The history of suits in politics is extensive and rich: from a former president's "shocking" tan suit to other world leaders and their suspiciously polished, tailored appearance. As one British politician discovered, the suit doesn't just dress the politician; it has the power to characterize them.
The Act of Normality and A Shield
Maybe the point is what one academic refers to the "performance of ordinariness", invoking the suit's historical role as a uniform of political power. Mamdani's particular choice leverages a deliberate understatement, neither shabby nor showy—"conforming to norms" in an unobtrusive suit—to help him appeal to as many voters as possible. However, some think Mamdani would be cognizant of the suit's historical and imperial legacy: "This attire isn't apolitical; historians have long noted that its modern roots lie in military or colonial administration." It is also seen as a form of protective armor: "I think if you're from a minority background, you might not get taken as seriously in these white spaces." The suit becomes a way of signaling credibility, perhaps especially to those who might doubt it.
Such sartorial "code-switching" is not a new phenomenon. Indeed historical leaders once wore formal Western attire during their early years.
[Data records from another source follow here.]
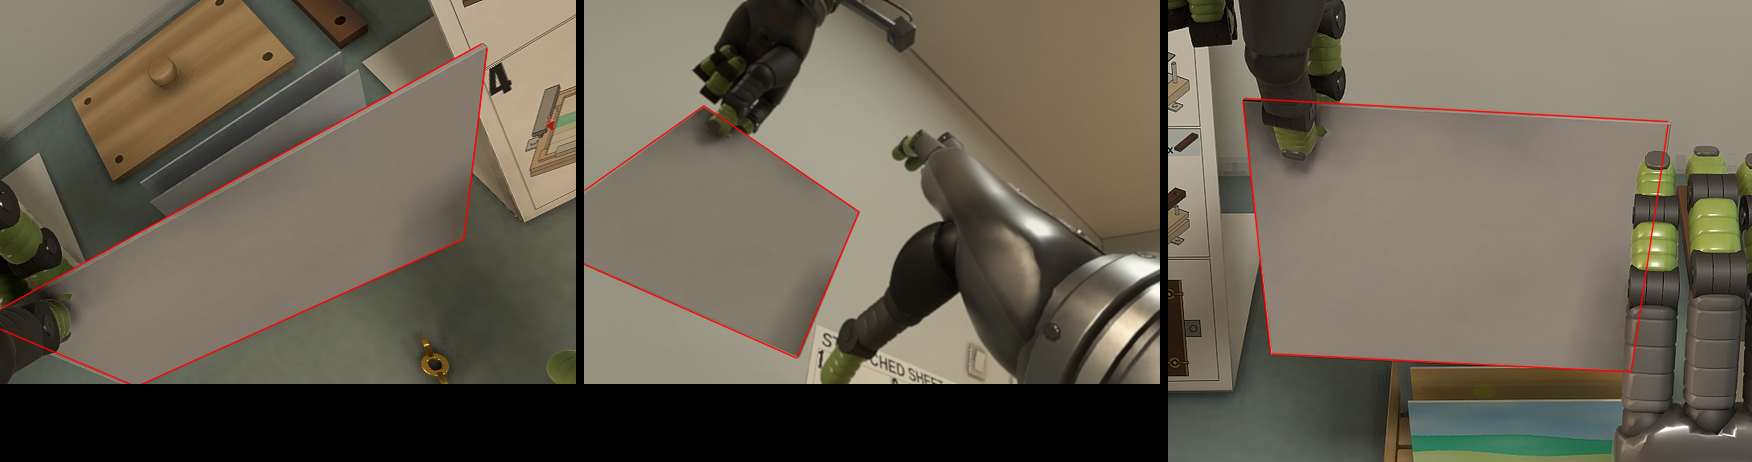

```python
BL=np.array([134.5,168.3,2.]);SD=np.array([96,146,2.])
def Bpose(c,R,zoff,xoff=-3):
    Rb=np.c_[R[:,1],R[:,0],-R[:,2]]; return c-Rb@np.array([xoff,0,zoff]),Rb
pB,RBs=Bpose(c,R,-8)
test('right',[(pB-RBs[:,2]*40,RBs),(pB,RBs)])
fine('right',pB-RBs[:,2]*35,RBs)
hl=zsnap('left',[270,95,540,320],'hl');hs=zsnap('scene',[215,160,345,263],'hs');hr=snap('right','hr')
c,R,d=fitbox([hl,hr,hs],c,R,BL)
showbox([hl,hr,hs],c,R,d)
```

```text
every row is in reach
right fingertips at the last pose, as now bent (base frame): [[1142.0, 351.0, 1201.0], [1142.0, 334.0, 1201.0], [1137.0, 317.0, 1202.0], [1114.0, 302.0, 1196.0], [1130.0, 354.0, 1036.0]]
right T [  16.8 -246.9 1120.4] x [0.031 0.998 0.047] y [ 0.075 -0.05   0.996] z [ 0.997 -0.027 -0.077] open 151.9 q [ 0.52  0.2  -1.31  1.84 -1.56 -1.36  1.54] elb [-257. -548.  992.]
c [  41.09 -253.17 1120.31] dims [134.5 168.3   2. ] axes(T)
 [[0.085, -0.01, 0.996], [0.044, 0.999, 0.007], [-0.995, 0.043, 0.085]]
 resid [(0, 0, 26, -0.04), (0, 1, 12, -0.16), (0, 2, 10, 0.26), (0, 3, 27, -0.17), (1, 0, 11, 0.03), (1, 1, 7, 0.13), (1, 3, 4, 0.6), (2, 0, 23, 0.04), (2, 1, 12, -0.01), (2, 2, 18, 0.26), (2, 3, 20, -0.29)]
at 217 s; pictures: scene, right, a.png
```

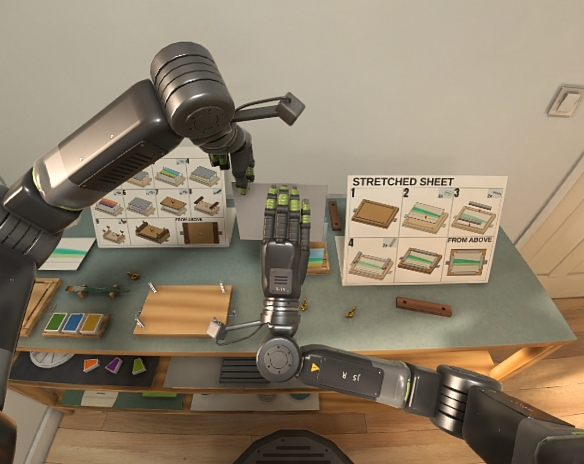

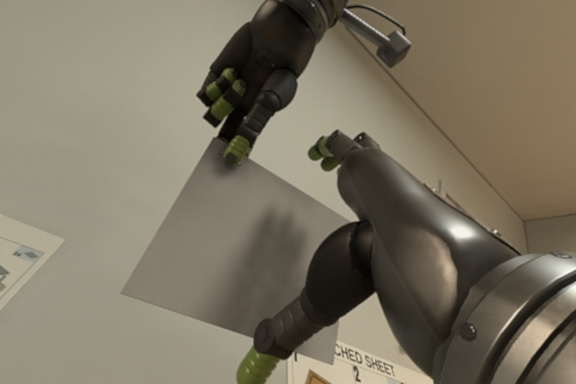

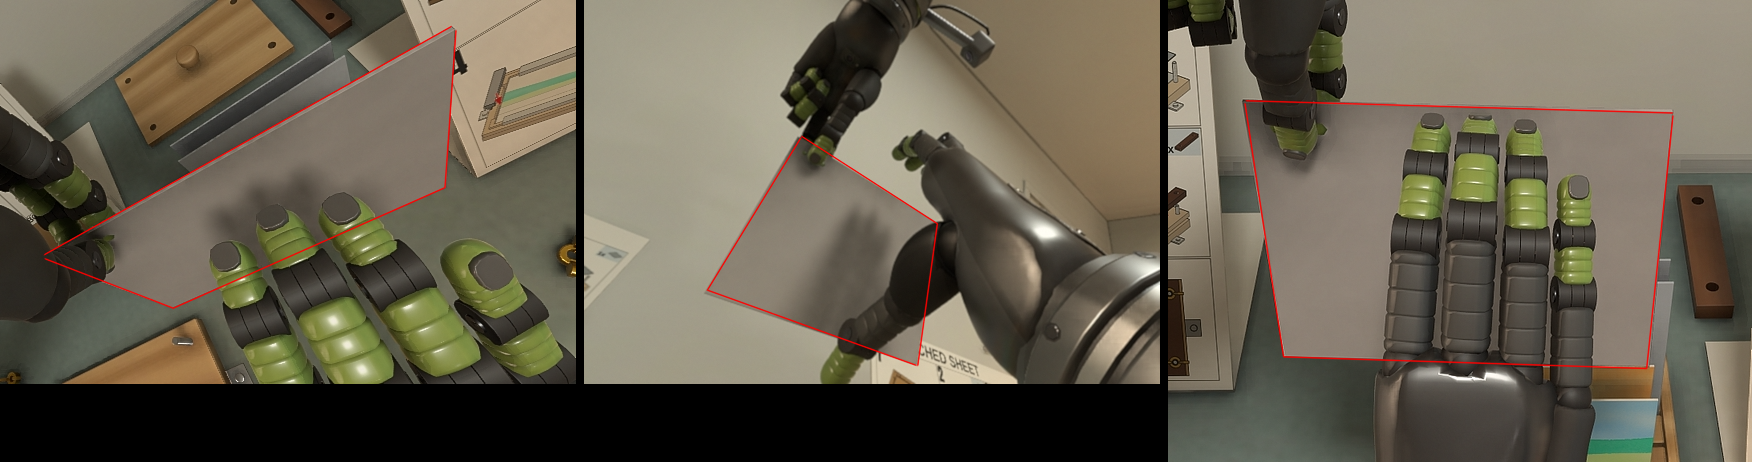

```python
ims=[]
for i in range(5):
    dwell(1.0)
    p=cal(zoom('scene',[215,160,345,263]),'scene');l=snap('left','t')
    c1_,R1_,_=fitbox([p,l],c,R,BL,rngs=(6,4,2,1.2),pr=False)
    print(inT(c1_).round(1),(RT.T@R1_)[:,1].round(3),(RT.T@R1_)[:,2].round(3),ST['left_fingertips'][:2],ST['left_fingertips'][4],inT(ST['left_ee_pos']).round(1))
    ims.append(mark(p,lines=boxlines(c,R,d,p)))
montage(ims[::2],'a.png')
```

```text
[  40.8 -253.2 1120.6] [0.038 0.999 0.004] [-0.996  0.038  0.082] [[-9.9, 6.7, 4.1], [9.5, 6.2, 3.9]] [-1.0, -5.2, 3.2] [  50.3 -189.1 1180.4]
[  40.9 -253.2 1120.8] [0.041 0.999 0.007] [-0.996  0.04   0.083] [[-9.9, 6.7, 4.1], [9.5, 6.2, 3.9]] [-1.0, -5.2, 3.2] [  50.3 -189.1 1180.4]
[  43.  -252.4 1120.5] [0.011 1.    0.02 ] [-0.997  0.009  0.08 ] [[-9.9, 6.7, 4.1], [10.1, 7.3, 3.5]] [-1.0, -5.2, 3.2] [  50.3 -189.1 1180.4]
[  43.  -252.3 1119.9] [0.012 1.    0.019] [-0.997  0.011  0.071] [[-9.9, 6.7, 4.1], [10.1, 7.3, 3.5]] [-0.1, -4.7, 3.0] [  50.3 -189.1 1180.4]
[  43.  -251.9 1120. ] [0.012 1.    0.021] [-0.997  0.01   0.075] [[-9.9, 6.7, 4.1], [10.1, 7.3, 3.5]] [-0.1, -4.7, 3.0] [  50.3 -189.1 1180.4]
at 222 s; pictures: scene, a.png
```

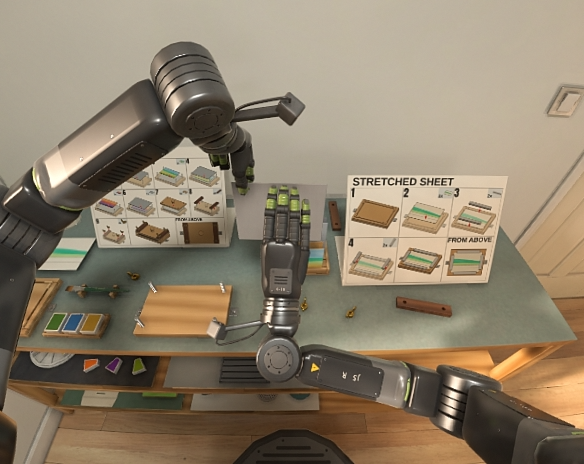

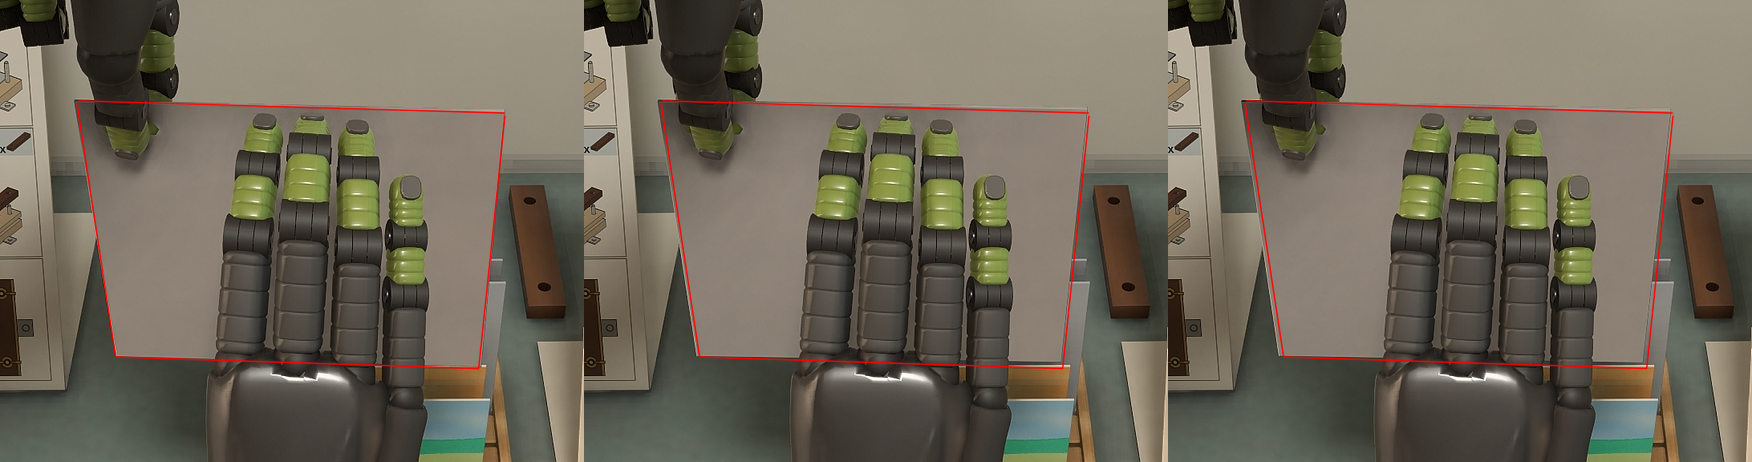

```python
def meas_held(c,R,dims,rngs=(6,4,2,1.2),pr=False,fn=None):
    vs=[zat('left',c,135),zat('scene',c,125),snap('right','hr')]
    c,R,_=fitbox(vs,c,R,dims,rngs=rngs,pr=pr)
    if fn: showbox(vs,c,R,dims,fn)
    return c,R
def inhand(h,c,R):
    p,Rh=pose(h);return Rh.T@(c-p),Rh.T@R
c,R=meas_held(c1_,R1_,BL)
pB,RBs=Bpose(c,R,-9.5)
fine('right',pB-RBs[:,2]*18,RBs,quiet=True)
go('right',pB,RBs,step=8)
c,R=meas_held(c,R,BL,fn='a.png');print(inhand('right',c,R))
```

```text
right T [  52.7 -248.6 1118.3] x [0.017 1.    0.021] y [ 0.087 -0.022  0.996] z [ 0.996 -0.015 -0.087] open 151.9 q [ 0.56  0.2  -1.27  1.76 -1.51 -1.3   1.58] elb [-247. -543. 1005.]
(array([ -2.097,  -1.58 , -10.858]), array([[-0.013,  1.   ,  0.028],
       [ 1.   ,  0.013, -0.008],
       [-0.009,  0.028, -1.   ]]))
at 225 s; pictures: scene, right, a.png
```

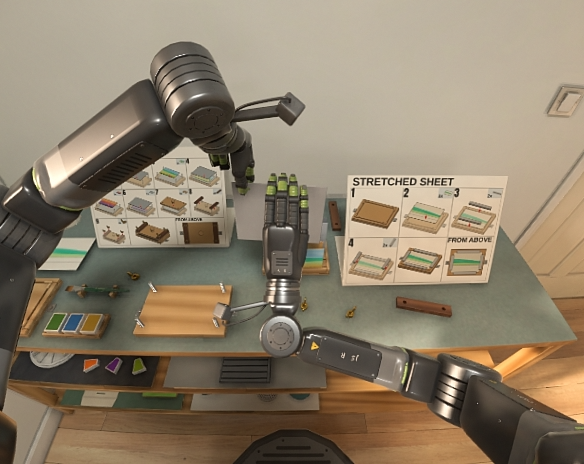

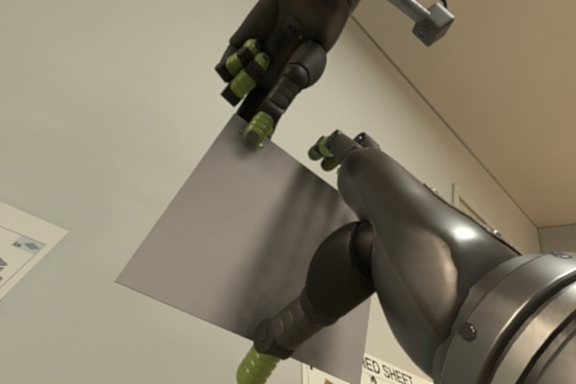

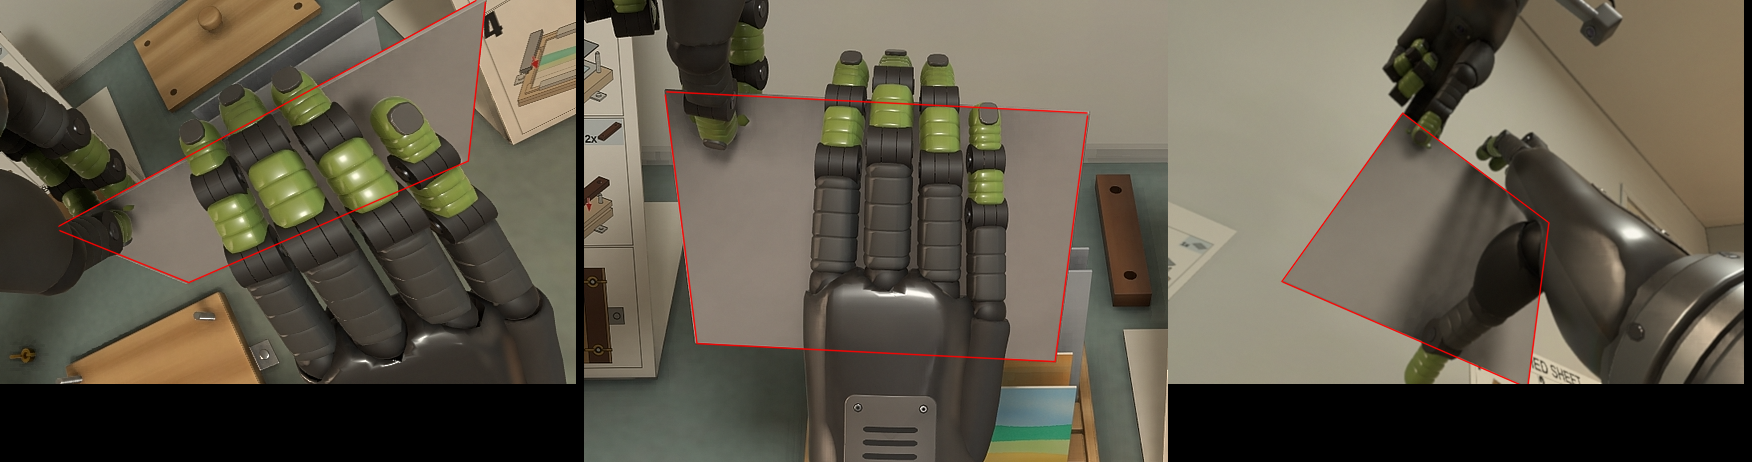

Currently, certain world leaders have begun swapping their usual military wear for a black suit, albeit one without the tie.
"In every seam and stitch of Mamdani's public persona, the tension between belonging and otherness is visible."
The suit Mamdani chooses is highly significant. "Being the son of immigrants of South Asian heritage and a democratic socialist, he is under scrutiny to meet what many American voters look for as a marker of leadership," says one expert, while simultaneously needing to walk a tightrope by "avoiding the appearance of an elitist selling out his distinctive roots and values."
Yet there is an sharp awareness of the double standards applied to suit-wearers and what is interpreted from it. "That may come in part from Mamdani being a millennial, able to adopt different personas to fit the situation, but it may also be part of his multicultural background, where adapting between languages, traditions and clothing styles is common," commentators note. "Some individuals can remain unnoticed," but when women and ethnic minorities "attempt to gain the power that suits represent," they must carefully negotiate the expectations associated with them.
In every seam of Mamdani's public persona, the tension between somewhere and nowhere, inclusion and exclusion, is evident. I know well the discomfort of trying to fit into something not designed with me in mind, be it an cultural expectation, the culture I was born into, or even a suit. What Mamdani's style decisions make evident, however, is that in public life, image is never without meaning.